L'ultima modifica è del 19 febbraio 2013 alle ore 07:25.
«Oltre ad avere debitamente organizzato la produzione, stiamo anche assicurandoci sbocchi sui mercati stranieri, concedendo pel momento la nostra rappresentanza per l'Argentina, Uruguay e Paraguay; e pensando alla costituzione di una filiale autonoma in Belgio, ove abbiamo già affittato un ottimo locale, nel centro commerciale della città». Il 18 agosto 1920 Camillo Olivetti scrive questa nota al direttore del Banco di Roma di Ivrea.
La produzione è basata soprattutto sulla macchina per scrivere M20. La strategia dell'internazionalizzazione è impostata. A 12 anni dalla fondazione, la Olivetti incomincia quell'apertura ai mercati internazionali che costituirà una cifra economica essenziale e un elemento identitario insostituibile nella sua storia: non solo con il fondatore Camillo, ma anche negli anni 40 e 50 con il deutero-fondatore Adriano e, dopo la fase di ibernazione finanziaria e di vitalità industriale garantite dal 1964 dal gruppo di intervento coordinato da Mediobanca, fino al ri-fondatore Carlo De Benedetti, in grado nel 1978 di ristrutturare un gruppo privo di mezzi finanziari e patrimoniali che, come diceva il presidente Bruno Visentini, «aveva bisogno non solo di risorse, ma soprattutto di un manager e di un imprenditore», istruendo così la metamorfosi definitiva dall'elettromeccanica all'informatica.
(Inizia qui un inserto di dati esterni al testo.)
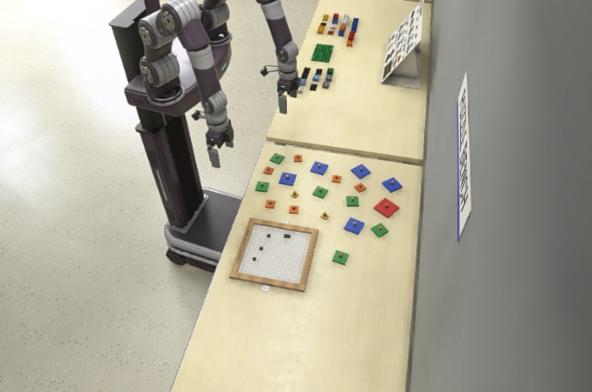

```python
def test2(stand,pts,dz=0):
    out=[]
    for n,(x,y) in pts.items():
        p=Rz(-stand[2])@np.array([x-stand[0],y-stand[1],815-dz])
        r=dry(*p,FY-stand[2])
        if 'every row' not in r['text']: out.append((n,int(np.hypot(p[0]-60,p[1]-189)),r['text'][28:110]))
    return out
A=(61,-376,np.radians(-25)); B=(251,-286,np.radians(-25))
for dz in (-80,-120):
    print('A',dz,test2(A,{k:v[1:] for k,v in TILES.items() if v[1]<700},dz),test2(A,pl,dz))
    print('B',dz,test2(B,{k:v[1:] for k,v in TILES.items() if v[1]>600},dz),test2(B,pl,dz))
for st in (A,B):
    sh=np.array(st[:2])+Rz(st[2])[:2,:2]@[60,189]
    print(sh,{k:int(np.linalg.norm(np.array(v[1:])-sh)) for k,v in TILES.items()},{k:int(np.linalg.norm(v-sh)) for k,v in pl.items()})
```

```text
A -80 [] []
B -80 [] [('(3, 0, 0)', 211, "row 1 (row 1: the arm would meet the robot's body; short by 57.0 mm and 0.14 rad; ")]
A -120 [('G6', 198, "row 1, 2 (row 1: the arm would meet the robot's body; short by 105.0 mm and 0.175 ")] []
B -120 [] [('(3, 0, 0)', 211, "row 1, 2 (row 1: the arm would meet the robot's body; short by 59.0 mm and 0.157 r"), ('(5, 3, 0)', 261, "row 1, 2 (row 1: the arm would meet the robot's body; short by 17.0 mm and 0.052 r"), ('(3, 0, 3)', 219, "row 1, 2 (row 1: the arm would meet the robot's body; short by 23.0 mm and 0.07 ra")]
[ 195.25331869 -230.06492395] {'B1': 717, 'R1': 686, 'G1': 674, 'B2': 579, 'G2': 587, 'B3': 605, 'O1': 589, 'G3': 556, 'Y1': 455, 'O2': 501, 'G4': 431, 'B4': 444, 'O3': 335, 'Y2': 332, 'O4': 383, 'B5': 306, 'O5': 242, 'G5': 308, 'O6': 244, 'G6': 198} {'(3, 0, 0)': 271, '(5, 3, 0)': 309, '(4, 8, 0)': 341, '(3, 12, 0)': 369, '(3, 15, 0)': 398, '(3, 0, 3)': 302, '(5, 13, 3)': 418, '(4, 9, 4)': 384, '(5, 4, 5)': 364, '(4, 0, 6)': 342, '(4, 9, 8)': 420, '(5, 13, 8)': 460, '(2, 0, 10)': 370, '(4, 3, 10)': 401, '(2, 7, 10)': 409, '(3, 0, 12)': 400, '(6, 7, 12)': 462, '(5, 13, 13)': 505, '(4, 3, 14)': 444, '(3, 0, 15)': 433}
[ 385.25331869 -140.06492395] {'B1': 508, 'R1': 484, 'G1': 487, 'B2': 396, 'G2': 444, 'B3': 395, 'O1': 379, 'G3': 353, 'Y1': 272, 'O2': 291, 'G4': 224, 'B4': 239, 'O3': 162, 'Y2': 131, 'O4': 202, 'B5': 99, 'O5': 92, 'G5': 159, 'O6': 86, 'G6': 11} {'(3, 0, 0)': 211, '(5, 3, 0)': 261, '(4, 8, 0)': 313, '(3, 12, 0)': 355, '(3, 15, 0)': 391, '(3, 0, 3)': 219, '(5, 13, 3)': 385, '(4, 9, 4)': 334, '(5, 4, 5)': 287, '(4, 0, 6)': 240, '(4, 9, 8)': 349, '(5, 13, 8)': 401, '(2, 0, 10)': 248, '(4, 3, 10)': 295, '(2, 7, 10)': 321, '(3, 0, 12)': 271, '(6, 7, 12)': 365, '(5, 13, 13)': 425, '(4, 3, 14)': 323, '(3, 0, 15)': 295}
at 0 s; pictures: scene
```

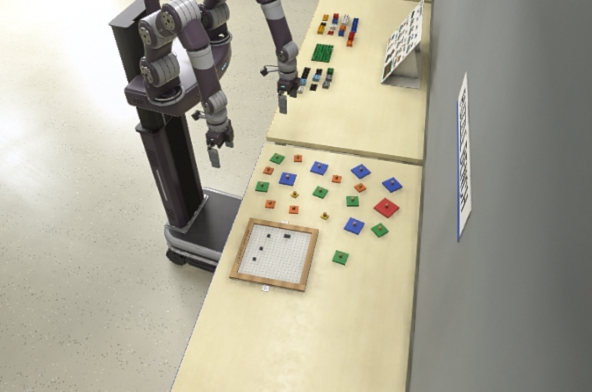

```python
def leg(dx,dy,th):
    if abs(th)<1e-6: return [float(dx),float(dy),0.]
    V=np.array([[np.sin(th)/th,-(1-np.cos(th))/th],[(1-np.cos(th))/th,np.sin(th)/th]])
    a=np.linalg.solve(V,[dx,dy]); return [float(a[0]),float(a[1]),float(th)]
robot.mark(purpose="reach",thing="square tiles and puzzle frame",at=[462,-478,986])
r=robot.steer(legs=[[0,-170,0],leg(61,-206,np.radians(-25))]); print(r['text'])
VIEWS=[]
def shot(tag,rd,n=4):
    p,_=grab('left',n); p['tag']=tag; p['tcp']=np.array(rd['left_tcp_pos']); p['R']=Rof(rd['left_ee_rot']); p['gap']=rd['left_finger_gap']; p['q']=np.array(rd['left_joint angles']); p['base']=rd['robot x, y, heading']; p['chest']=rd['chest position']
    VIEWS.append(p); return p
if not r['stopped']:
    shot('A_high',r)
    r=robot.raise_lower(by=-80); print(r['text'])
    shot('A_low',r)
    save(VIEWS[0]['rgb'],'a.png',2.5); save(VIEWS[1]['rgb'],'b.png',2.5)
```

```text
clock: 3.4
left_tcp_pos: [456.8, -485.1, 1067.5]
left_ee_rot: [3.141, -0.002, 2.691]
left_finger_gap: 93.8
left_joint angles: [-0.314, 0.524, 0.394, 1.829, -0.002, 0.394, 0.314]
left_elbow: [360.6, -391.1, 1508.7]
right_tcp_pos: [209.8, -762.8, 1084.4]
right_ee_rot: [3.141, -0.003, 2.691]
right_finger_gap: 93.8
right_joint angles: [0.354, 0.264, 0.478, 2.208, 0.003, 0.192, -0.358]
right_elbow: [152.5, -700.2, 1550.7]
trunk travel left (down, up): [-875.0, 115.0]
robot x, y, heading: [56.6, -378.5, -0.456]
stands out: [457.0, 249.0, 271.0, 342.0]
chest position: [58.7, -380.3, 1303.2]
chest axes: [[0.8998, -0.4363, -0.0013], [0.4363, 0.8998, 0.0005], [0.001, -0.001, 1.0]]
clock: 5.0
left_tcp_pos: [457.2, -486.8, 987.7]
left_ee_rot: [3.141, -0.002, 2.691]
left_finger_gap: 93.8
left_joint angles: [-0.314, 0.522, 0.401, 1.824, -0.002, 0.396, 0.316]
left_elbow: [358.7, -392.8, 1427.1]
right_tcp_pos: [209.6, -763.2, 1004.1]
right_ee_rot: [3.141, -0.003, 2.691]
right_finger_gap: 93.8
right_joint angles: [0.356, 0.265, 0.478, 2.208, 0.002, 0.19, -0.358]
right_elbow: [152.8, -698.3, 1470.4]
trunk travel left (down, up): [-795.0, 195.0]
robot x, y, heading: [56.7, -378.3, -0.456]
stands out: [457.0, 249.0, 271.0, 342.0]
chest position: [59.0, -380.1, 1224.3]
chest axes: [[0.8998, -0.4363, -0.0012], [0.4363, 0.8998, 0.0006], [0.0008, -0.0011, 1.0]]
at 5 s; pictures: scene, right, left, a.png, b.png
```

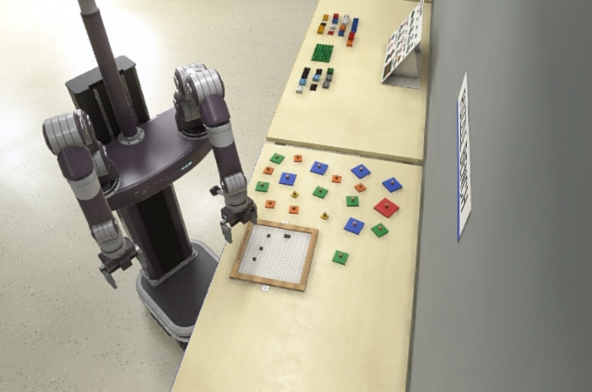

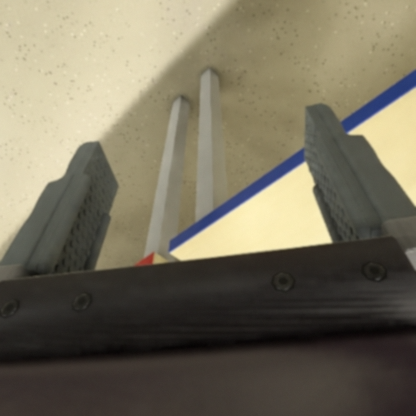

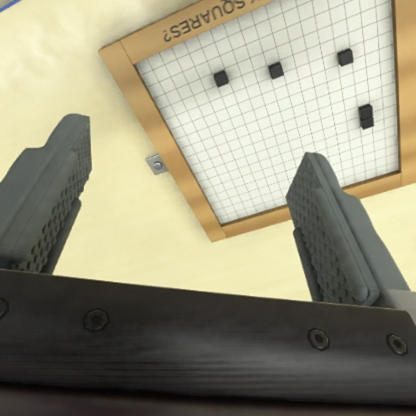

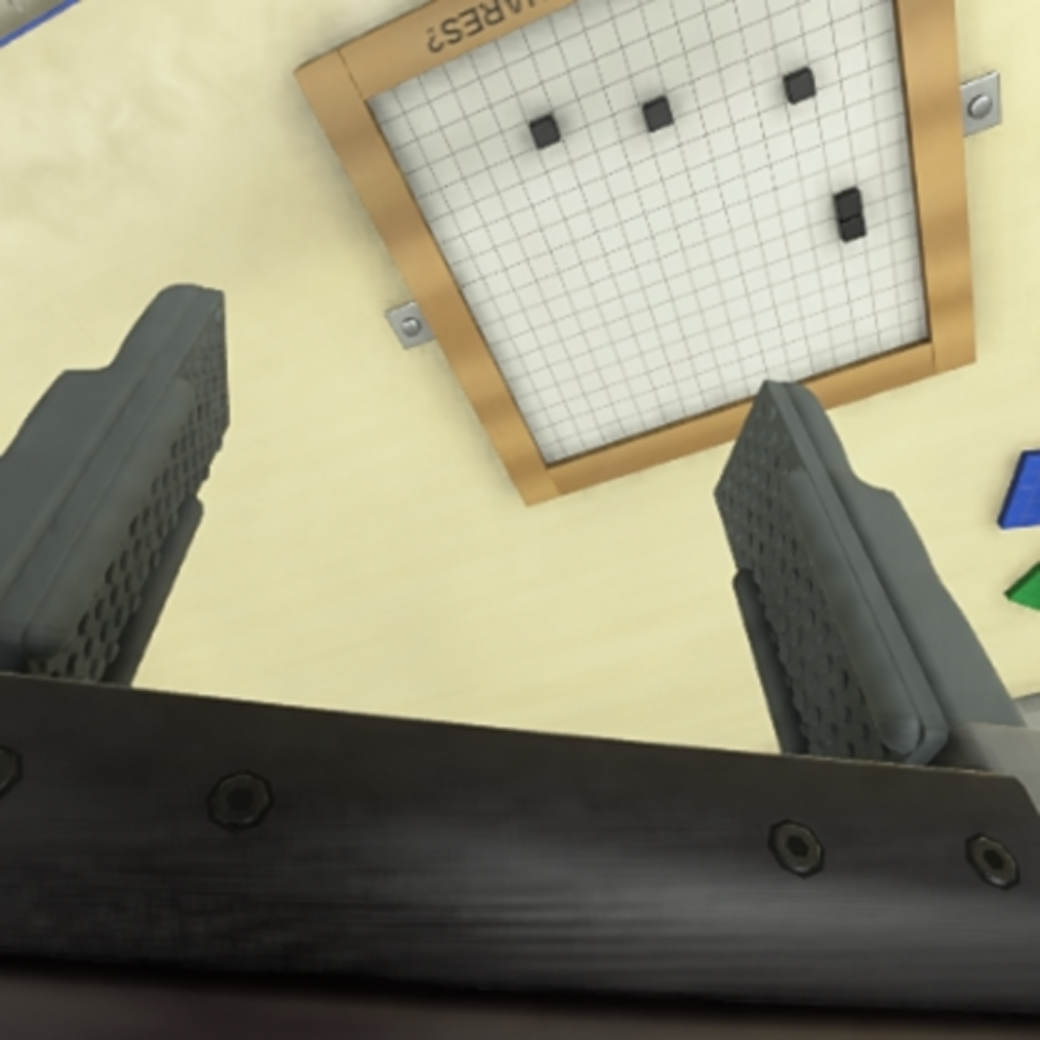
È dedicato alla prima fase della società di Ivrea, quella indissolubilmente legata a Camillo e a Adriano Olivetti, il saggio Essere impresa nel mondo. L'espansione internazionale dell'Olivetti dalle origini agli anni Sessanta, scritto da Adriana Castagnoli, docente di storia contemporanea all'Università di Torino, e pubblicato dal Mulino nella collana di studi e ricerche dell'Associazione Archivio Storico Olivetti.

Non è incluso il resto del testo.